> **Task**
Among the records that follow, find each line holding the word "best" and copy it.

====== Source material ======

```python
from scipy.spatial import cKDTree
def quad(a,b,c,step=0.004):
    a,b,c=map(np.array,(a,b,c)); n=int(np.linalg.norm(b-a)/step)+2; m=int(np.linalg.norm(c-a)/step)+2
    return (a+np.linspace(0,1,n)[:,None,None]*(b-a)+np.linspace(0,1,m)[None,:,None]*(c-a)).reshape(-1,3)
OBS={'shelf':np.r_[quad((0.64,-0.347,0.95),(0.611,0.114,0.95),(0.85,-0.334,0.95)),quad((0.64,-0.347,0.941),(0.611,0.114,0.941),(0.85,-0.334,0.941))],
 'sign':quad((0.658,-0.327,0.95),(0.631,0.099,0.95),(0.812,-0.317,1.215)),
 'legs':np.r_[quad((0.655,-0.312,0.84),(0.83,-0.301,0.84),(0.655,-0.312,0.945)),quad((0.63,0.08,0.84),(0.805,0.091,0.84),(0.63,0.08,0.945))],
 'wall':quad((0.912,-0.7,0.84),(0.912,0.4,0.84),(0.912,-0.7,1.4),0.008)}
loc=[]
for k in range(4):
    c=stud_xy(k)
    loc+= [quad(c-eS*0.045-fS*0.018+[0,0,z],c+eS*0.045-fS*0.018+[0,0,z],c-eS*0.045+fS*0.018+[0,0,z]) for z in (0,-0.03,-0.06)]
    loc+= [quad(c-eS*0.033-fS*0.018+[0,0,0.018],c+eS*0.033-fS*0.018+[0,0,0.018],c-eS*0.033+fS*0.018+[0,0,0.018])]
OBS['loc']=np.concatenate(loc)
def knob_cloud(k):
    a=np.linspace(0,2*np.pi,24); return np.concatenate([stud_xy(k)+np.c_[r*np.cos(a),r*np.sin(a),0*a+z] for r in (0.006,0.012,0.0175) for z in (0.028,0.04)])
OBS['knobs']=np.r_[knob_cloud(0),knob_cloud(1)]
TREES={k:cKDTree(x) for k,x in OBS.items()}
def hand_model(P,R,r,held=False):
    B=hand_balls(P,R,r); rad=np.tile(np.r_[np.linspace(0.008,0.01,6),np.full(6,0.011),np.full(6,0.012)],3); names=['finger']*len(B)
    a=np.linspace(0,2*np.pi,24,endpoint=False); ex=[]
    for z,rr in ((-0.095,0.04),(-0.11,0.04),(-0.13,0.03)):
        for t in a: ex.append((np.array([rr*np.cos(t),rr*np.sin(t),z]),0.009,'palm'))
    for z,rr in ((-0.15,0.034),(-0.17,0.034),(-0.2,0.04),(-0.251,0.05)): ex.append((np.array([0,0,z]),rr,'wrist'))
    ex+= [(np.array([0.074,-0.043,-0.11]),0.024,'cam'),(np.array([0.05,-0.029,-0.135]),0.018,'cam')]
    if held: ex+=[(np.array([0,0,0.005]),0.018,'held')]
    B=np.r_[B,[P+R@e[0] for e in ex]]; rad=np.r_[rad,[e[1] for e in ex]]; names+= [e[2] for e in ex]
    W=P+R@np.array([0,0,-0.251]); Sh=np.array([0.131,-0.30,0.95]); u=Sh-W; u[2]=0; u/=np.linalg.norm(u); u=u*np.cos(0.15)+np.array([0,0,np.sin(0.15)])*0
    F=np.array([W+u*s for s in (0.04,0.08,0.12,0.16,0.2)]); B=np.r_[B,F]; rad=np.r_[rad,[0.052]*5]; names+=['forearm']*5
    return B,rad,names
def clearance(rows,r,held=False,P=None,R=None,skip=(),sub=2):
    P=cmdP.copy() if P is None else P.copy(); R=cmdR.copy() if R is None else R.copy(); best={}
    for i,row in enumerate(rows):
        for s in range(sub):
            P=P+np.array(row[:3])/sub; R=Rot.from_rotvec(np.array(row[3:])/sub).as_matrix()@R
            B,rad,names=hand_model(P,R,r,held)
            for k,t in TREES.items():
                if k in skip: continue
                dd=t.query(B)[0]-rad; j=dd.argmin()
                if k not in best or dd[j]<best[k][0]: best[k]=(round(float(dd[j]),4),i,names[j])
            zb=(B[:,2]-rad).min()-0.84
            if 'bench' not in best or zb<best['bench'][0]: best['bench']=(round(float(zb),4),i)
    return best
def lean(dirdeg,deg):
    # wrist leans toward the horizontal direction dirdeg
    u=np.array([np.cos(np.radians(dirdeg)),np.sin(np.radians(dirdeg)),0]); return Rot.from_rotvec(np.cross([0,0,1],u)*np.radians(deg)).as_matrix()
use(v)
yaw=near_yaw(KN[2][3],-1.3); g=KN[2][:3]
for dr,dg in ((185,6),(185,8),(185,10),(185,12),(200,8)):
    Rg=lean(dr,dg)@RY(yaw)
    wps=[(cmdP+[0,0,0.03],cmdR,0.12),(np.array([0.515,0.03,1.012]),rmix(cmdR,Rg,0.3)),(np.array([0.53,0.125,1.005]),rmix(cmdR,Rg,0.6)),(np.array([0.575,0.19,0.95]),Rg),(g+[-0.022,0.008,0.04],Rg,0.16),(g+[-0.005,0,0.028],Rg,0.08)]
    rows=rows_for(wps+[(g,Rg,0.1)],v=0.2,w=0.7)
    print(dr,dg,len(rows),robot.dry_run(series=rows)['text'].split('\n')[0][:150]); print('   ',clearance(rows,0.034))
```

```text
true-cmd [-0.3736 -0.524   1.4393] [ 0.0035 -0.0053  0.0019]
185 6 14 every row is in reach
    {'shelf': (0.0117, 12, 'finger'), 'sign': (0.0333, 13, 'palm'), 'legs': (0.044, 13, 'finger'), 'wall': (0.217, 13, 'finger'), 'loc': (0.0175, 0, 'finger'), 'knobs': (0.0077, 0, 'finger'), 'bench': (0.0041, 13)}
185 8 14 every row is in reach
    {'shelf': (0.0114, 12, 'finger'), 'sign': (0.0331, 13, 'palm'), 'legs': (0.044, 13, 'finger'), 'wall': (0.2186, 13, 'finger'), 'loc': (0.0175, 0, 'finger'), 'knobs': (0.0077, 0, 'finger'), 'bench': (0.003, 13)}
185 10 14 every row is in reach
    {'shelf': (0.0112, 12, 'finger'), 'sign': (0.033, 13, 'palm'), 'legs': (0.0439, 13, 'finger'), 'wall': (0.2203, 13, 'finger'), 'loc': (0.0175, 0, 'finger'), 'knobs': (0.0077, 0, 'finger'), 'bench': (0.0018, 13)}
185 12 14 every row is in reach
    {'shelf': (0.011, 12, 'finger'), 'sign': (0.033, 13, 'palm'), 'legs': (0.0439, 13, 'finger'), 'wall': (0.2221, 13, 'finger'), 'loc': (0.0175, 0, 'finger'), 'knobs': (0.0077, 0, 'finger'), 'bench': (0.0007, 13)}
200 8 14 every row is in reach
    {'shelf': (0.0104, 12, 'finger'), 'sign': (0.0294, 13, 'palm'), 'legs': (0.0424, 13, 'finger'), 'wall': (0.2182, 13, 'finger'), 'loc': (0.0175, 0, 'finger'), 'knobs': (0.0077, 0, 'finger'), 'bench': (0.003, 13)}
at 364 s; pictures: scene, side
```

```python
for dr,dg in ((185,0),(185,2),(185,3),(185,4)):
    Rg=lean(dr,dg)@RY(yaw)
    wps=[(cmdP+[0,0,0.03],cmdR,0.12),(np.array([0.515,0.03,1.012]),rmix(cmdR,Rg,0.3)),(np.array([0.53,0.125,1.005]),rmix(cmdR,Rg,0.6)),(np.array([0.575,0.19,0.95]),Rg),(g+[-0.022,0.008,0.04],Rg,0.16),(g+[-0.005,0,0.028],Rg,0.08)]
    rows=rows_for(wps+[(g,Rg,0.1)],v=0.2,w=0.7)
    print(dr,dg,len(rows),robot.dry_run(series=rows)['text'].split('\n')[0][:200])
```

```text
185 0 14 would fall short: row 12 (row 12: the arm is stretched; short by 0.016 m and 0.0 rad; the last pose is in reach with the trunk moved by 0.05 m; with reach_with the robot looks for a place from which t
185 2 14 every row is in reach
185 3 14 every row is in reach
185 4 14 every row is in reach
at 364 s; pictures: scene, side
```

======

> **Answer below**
    P=cmdP.copy() if P is None else P.copy(); R=cmdR.copy() if R is None else R.copy(); best={}
                if k not in best or dd[j]<best[k][0]: best[k]=(round(float(dd[j]),4),i,names[j])
            if 'bench' not in best or zb<best['bench'][0]: best['bench']=(round(float(zb),4),i)
    return best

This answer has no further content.